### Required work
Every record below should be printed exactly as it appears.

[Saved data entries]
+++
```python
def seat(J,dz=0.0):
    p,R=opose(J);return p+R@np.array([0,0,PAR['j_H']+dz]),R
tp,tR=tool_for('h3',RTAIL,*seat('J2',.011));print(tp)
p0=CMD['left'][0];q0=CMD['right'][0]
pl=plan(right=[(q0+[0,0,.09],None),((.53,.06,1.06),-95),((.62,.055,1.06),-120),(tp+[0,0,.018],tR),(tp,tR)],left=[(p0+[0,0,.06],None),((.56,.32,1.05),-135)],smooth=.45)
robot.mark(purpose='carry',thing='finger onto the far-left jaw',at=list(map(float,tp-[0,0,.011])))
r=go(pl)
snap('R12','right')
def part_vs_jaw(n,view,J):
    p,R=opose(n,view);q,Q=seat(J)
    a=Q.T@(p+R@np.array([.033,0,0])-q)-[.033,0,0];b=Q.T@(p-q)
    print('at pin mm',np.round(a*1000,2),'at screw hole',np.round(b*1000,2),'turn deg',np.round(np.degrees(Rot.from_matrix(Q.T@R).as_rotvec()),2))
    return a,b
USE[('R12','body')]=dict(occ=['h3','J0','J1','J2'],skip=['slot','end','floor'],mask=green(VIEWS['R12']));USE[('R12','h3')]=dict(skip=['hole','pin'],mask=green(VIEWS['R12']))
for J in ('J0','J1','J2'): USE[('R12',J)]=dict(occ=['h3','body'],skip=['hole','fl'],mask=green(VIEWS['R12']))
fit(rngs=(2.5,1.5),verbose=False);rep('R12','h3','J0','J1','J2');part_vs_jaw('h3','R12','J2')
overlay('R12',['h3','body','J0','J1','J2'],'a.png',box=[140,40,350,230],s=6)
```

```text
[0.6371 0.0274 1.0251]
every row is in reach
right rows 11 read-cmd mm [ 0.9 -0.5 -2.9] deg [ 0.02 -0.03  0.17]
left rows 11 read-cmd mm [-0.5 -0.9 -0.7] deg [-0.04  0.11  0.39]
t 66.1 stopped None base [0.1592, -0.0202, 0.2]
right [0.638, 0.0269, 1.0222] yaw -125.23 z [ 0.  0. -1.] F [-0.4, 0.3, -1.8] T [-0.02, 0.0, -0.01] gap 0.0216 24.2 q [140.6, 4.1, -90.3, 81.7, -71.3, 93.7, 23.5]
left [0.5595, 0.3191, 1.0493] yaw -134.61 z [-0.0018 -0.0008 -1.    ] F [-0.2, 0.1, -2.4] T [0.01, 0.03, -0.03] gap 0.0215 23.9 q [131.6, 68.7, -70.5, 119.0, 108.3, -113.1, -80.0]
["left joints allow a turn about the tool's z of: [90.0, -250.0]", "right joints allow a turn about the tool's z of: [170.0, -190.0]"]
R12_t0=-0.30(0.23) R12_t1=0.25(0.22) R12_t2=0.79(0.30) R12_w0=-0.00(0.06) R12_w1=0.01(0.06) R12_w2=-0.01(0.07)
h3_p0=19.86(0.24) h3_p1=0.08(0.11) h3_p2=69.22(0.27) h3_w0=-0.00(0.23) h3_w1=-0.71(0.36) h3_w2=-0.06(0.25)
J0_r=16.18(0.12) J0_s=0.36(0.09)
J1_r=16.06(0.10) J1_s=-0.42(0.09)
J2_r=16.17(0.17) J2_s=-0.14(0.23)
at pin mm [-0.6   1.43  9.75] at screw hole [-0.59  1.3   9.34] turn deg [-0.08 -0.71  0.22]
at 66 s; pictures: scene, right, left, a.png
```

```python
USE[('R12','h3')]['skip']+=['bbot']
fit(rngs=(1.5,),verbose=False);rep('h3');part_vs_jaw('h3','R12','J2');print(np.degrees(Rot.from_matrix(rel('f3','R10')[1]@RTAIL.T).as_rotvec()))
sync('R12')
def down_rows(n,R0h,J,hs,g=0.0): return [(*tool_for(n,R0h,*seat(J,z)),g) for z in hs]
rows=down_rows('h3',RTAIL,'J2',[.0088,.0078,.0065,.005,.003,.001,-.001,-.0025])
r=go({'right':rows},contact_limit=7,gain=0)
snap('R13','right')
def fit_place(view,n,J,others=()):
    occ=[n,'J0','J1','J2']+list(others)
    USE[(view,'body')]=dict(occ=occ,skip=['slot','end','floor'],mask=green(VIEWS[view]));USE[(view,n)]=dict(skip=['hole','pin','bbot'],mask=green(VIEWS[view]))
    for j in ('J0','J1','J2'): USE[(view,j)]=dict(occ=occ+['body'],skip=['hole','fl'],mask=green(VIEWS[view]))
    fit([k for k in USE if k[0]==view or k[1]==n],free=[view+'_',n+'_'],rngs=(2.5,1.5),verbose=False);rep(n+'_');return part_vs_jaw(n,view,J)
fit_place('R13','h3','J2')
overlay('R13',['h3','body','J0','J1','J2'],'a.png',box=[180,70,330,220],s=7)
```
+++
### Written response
```python
def seat(J,dz=0.0):
    p,R=opose(J);return p+R@np.array([0,0,PAR['j_H']+dz]),R
tp,tR=tool_for('h3',RTAIL,*seat('J2',.011));print(tp)
p0=CMD['left'][0];q0=CMD['right'][0]
pl=plan(right=[(q0+[0,0,.09],None),((.53,.06,1.06),-95),((.62,.055,1.06),-120),(tp+[0,0,.018],tR),(tp,tR)],left=[(p0+[0,0,.06],None),((.56,.32,1.05),-135)],smooth=.45)
robot.mark(purpose='carry',thing='finger onto the far-left jaw',at=list(map(float,tp-[0,0,.011])))
r=go(pl)
snap('R12','right')
def part_vs_jaw(n,view,J):
    p,R=opose(n,view);q,Q=seat(J)
    a=Q.T@(p+R@np.array([.033,0,0])-q)-[.033,0,0];b=Q.T@(p-q)
    print('at pin mm',np.round(a*1000,2),'at screw hole',np.round(b*1000,2),'turn deg',np.round(np.degrees(Rot.from_matrix(Q.T@R).as_rotvec()),2))
    return a,b
USE[('R12','body')]=dict(occ=['h3','J0','J1','J2'],skip=['slot','end','floor'],mask=green(VIEWS['R12']));USE[('R12','h3')]=dict(skip=['hole','pin'],mask=green(VIEWS['R12']))
for J in ('J0','J1','J2'): USE[('R12',J)]=dict(occ=['h3','body'],skip=['hole','fl'],mask=green(VIEWS['R12']))
fit(rngs=(2.5,1.5),verbose=False);rep('R12','h3','J0','J1','J2');part_vs_jaw('h3','R12','J2')
overlay('R12',['h3','body','J0','J1','J2'],'a.png',box=[140,40,350,230],s=6)
```

```text
[0.6371 0.0274 1.0251]
every row is in reach
right rows 11 read-cmd mm [ 0.9 -0.5 -2.9] deg [ 0.02 -0.03  0.17]
left rows 11 read-cmd mm [-0.5 -0.9 -0.7] deg [-0.04  0.11  0.39]
t 66.1 stopped None base [0.1592, -0.0202, 0.2]
right [0.638, 0.0269, 1.0222] yaw -125.23 z [ 0.  0. -1.] F [-0.4, 0.3, -1.8] T [-0.02, 0.0, -0.01] gap 0.0216 24.2 q [140.6, 4.1, -90.3, 81.7, -71.3, 93.7, 23.5]
left [0.5595, 0.3191, 1.0493] yaw -134.61 z [-0.0018 -0.0008 -1.    ] F [-0.2, 0.1, -2.4] T [0.01, 0.03, -0.03] gap 0.0215 23.9 q [131.6, 68.7, -70.5, 119.0, 108.3, -113.1, -80.0]
["left joints allow a turn about the tool's z of: [90.0, -250.0]", "right joints allow a turn about the tool's z of: [170.0, -190.0]"]
R12_t0=-0.30(0.23) R12_t1=0.25(0.22) R12_t2=0.79(0.30) R12_w0=-0.00(0.06) R12_w1=0.01(0.06) R12_w2=-0.01(0.07)
h3_p0=19.86(0.24) h3_p1=0.08(0.11) h3_p2=69.22(0.27) h3_w0=-0.00(0.23) h3_w1=-0.71(0.36) h3_w2=-0.06(0.25)
J0_r=16.18(0.12) J0_s=0.36(0.09)
J1_r=16.06(0.10) J1_s=-0.42(0.09)
J2_r=16.17(0.17) J2_s=-0.14(0.23)
at pin mm [-0.6   1.43  9.75] at screw hole [-0.59  1.3   9.34] turn deg [-0.08 -0.71  0.22]
at 66 s; pictures: scene, right, left, a.png
```

```python
USE[('R12','h3')]['skip']+=['bbot']
fit(rngs=(1.5,),verbose=False);rep('h3');part_vs_jaw('h3','R12','J2');print(np.degrees(Rot.from_matrix(rel('f3','R10')[1]@RTAIL.T).as_rotvec()))
sync('R12')
def down_rows(n,R0h,J,hs,g=0.0): return [(*tool_for(n,R0h,*seat(J,z)),g) for z in hs]
rows=down_rows('h3',RTAIL,'J2',[.0088,.0078,.0065,.005,.003,.001,-.001,-.0025])
r=go({'right':rows},contact_limit=7,gain=0)
snap('R13','right')
def fit_place(view,n,J,others=()):
    occ=[n,'J0','J1','J2']+list(others)
    USE[(view,'body')]=dict(occ=occ,skip=['slot','end','floor'],mask=green(VIEWS[view]));USE[(view,n)]=dict(skip=['hole','pin','bbot'],mask=green(VIEWS[view]))
    for j in ('J0','J1','J2'): USE[(view,j)]=dict(occ=occ+['body'],skip=['hole','fl'],mask=green(VIEWS[view]))
    fit([k for k in USE if k[0]==view or k[1]==n],free=[view+'_',n+'_'],rngs=(2.5,1.5),verbose=False);rep(n+'_');return part_vs_jaw(n,view,J)
fit_place('R13','h3','J2')
overlay('R13',['h3','body','J0','J1','J2'],'a.png',box=[180,70,330,220],s=7)
```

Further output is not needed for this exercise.